父の話はほとんどが既存のネタで、それはもう何度も聞いたよ、というような話が何度も何度も反復される。あまりにも反復されるので、それはそれで古典落語みたいに、細部の細かな演出の変化とかも含めて、わかっていながらもなんとなく聞いてしまうような、独自の説得力をかすかに含有していなくもないほどだ。(でも話を面白くしようとして、登場人物である僕とかを思いきりいやらしい性格の人間にキャラ付けしたり、阿呆みたいなセリフを言った事にされたりするので、何度も経験済みであるにもかかわらず、それをされるたびに内心ものすごく腹が立つ。)


で、今回も久々にそういうのを聞いていて、改めて思ったのだが、父はもはや、今までもこれからもずっと、このままなんだろうという事で、僕もおそらくはこのままだろうから、それは見事なまでに平行線である、という事であった。しかしそれと同時に、唐突なようだが、僕にとっての「昭和」みたいなものが、父にとってのそれと同様、どこまでいっても遠いことにはならず、いつまで経ってもすぐ近くにある、という事なのであった。父は所謂、戦災孤児で、両親の記憶がない。親戚の家族・兄弟に育てられて、そのことは父の人生をある種、決定的なものにしたのである。67歳になる今でも父はそのことにがんじがらめである。掘り起こせば掘り起こすほど、残酷な現実しか発見できない、という体験が身に刻まれていて、未だにその重力からまったく自由になれず、おそらく今もそうなのである。止め処もなく続く父のお喋りを聞いていると、ひとりの人間を捉え続けているその強い重力の作用を感じる。

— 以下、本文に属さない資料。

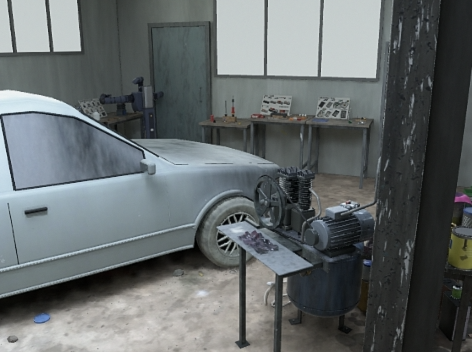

僕は僕で、そこから一定の距離をおいてまさにそれとは平行の間隔で今まで来ており、おそらくこれからもそうなのだが、しかしそれは僕とまったく無関係なことでもなく、何事かが僕の中に宿っていて、おそらくそれが、僕にとっての「昭和」みたいなものが「近い」というイメージになっている。

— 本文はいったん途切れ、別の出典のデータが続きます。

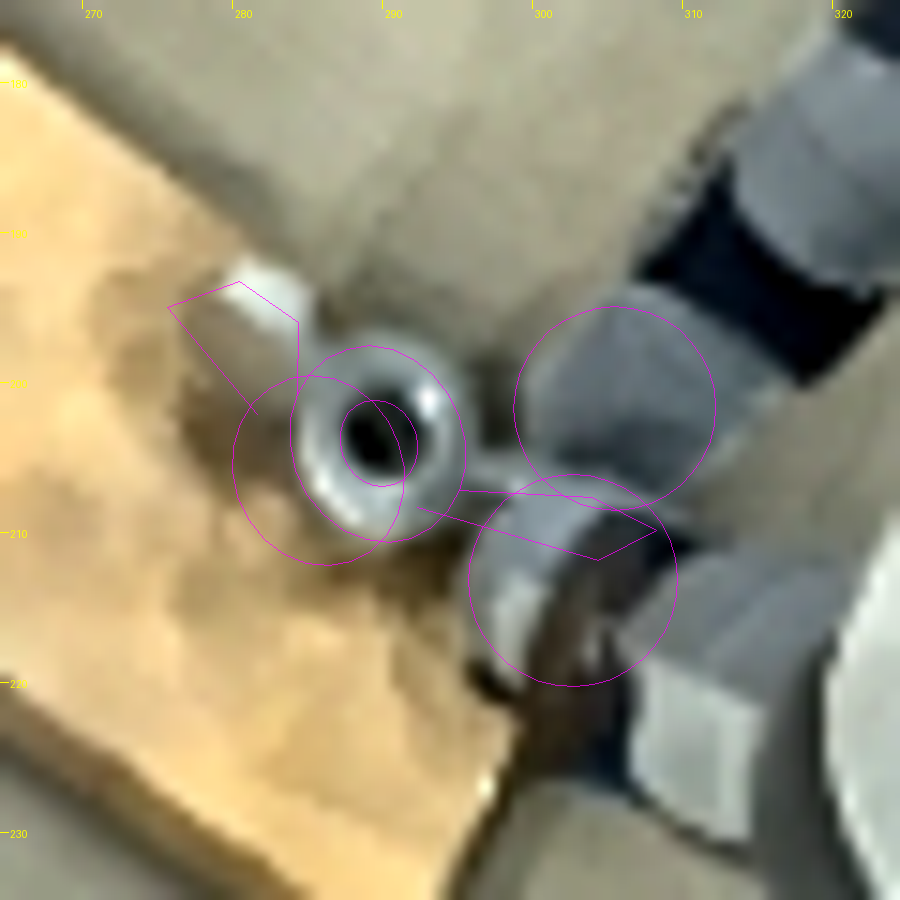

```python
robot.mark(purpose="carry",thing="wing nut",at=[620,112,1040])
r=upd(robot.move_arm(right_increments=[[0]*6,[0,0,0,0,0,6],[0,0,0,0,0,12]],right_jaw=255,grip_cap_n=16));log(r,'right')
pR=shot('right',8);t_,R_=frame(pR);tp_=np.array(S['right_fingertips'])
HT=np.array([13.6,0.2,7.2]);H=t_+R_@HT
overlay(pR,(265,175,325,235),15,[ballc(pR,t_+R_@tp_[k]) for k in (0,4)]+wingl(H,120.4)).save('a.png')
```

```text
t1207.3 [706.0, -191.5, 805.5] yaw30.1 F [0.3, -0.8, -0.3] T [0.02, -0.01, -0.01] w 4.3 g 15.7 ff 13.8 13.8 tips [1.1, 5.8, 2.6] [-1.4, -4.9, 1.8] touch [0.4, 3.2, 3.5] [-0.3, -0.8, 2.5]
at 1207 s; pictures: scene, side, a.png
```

翌日になって、父の住まいから出発する際、靖国神社から毎年送られて来るという扇子をもらった。お前も東京におるんなら暇なとき靖国くらい参って来たらええやないか。お前の爺さんがおるとこやないか。と、そのとき言われて、そういえば同じことを過去にも何度か言われた。旅行中は猛烈に暑く、もらったその扇子が大変役に立った。ひたすらばたばた、あおぎまくっていた。